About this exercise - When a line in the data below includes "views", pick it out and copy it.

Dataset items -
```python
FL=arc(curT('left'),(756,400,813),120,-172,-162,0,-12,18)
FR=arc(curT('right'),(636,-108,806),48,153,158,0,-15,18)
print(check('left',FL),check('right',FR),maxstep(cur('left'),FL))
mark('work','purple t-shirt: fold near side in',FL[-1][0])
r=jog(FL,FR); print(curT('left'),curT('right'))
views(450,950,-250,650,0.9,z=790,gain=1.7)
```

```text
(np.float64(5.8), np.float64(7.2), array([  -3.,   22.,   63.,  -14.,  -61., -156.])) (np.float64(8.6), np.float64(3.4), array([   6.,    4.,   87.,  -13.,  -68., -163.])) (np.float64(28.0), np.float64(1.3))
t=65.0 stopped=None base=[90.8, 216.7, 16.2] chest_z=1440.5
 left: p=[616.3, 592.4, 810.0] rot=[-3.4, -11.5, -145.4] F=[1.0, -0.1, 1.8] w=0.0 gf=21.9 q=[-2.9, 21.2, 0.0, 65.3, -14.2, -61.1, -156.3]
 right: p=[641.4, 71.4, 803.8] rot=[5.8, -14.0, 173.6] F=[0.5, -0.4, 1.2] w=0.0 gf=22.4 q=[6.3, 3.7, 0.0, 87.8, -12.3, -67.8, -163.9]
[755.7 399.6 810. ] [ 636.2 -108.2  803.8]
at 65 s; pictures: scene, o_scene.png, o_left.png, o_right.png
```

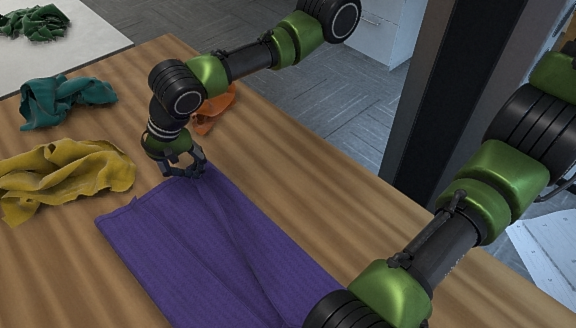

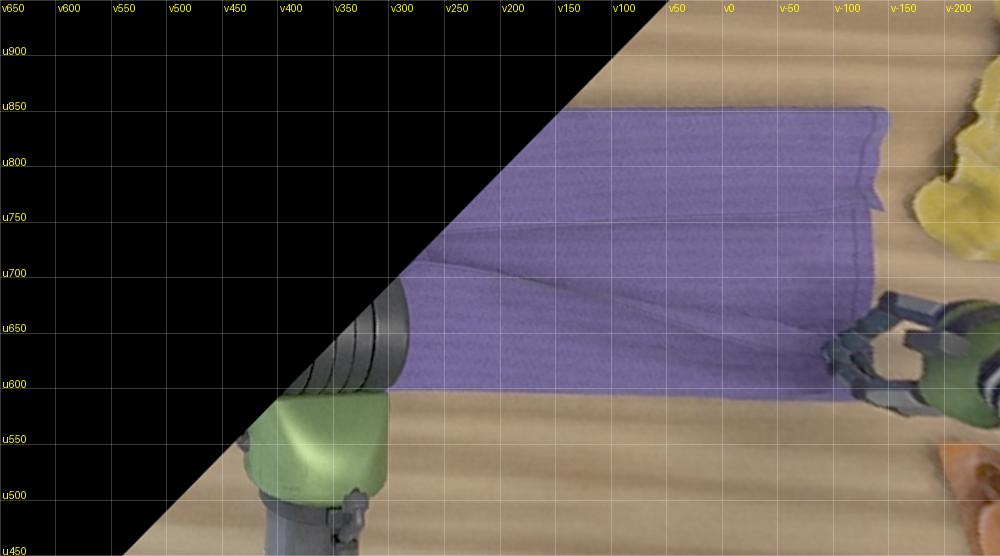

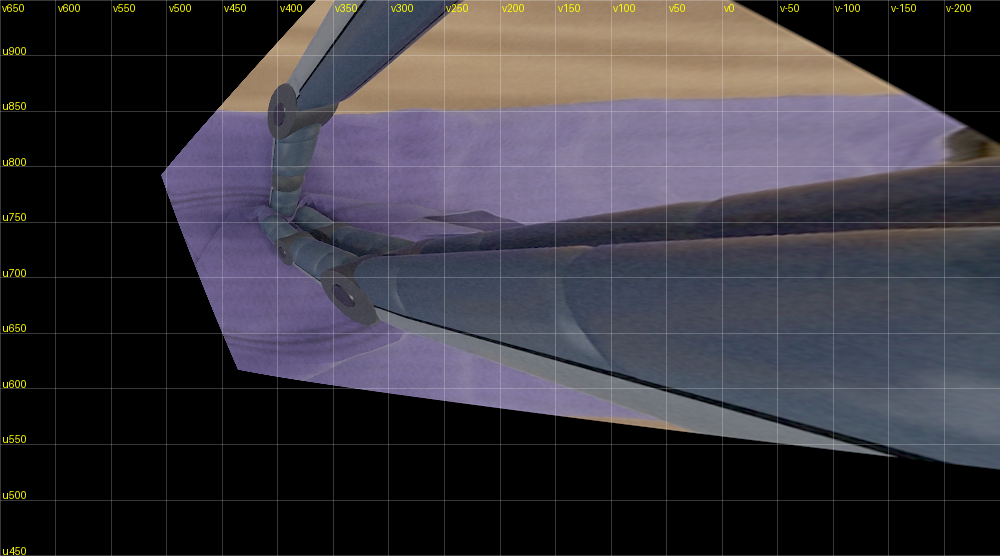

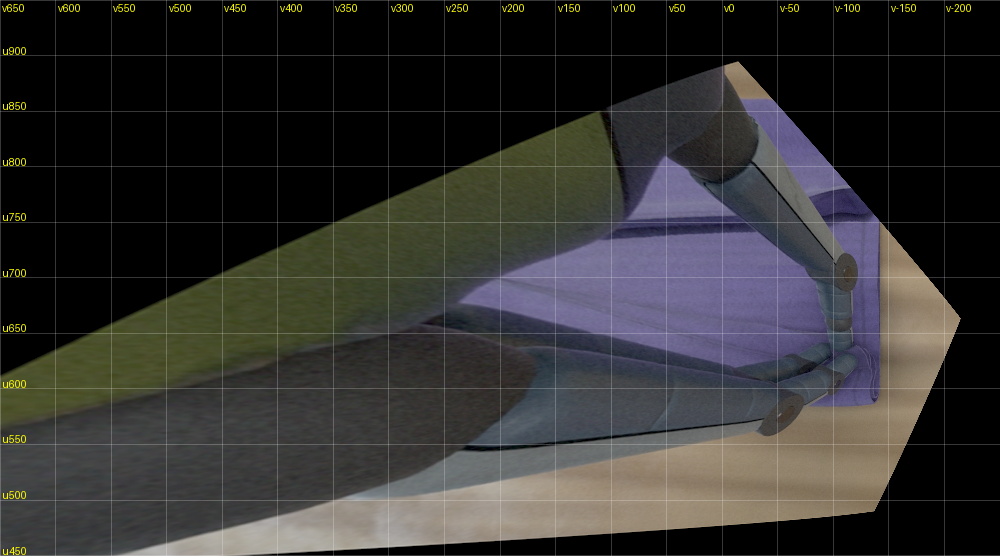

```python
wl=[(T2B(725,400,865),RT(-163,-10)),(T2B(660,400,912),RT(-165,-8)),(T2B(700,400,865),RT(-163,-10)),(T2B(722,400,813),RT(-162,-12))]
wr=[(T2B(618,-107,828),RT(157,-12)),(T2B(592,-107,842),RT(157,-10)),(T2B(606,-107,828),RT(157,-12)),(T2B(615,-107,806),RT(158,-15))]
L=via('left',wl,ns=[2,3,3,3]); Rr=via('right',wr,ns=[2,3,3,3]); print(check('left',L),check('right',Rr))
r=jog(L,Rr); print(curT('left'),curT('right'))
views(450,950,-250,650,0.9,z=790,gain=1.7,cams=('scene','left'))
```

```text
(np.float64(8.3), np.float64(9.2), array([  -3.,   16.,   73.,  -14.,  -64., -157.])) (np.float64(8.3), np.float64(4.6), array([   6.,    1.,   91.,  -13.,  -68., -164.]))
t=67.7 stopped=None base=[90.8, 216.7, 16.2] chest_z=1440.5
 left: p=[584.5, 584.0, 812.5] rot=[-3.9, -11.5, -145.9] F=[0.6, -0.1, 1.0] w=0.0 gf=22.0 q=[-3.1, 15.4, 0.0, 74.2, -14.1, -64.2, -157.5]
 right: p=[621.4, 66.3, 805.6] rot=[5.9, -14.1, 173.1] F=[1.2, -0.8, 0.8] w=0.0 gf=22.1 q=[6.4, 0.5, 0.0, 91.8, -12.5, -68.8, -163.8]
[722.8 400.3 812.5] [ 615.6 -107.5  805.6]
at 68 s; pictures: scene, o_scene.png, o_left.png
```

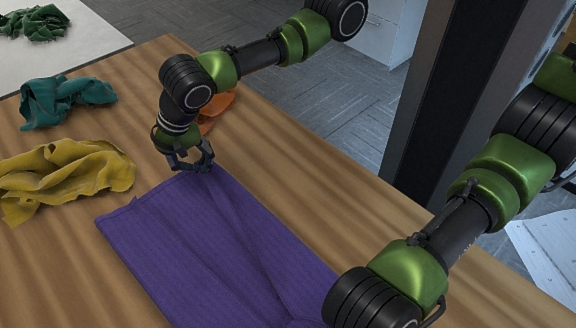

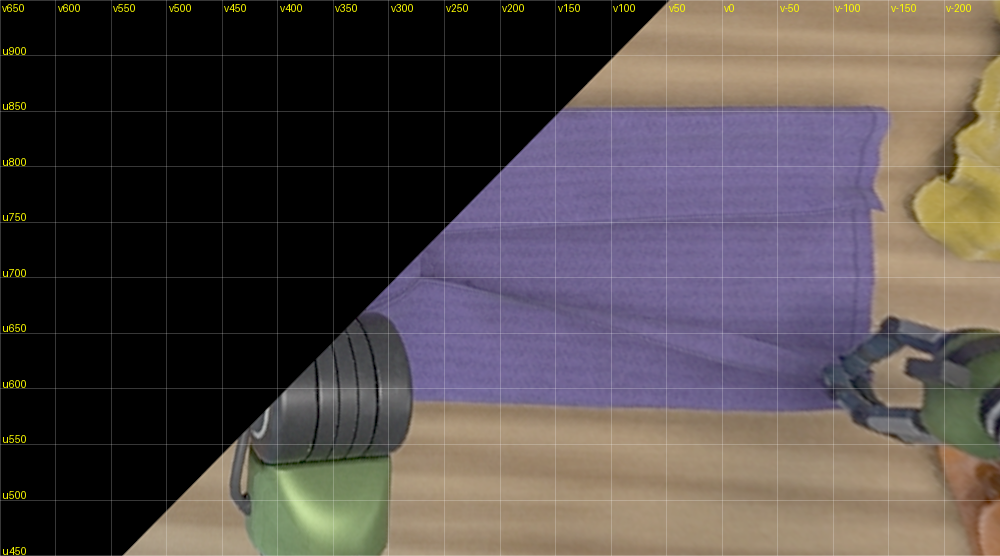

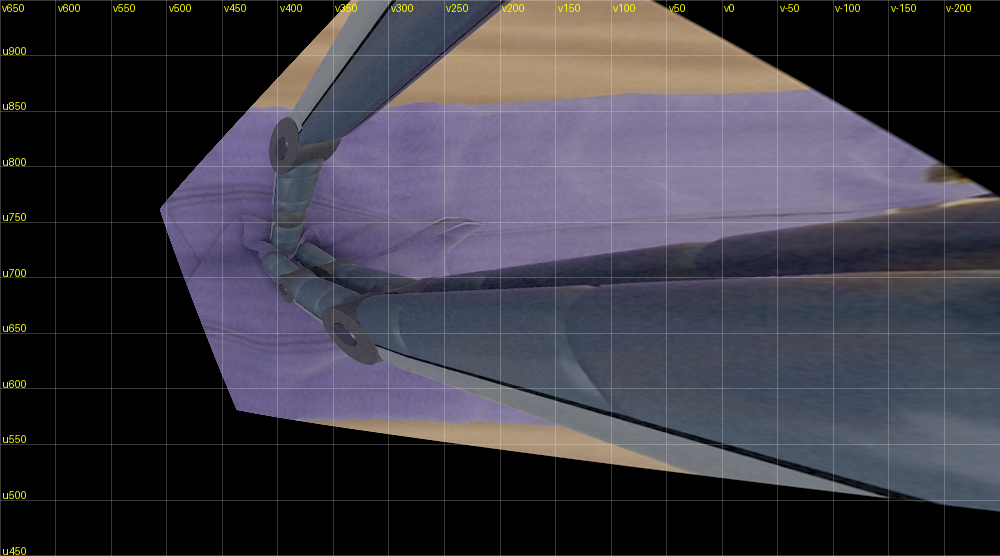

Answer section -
views(450,950,-250,650,0.9,z=790,gain=1.7)
views(450,950,-250,650,0.9,z=790,gain=1.7,cams=('scene','left'))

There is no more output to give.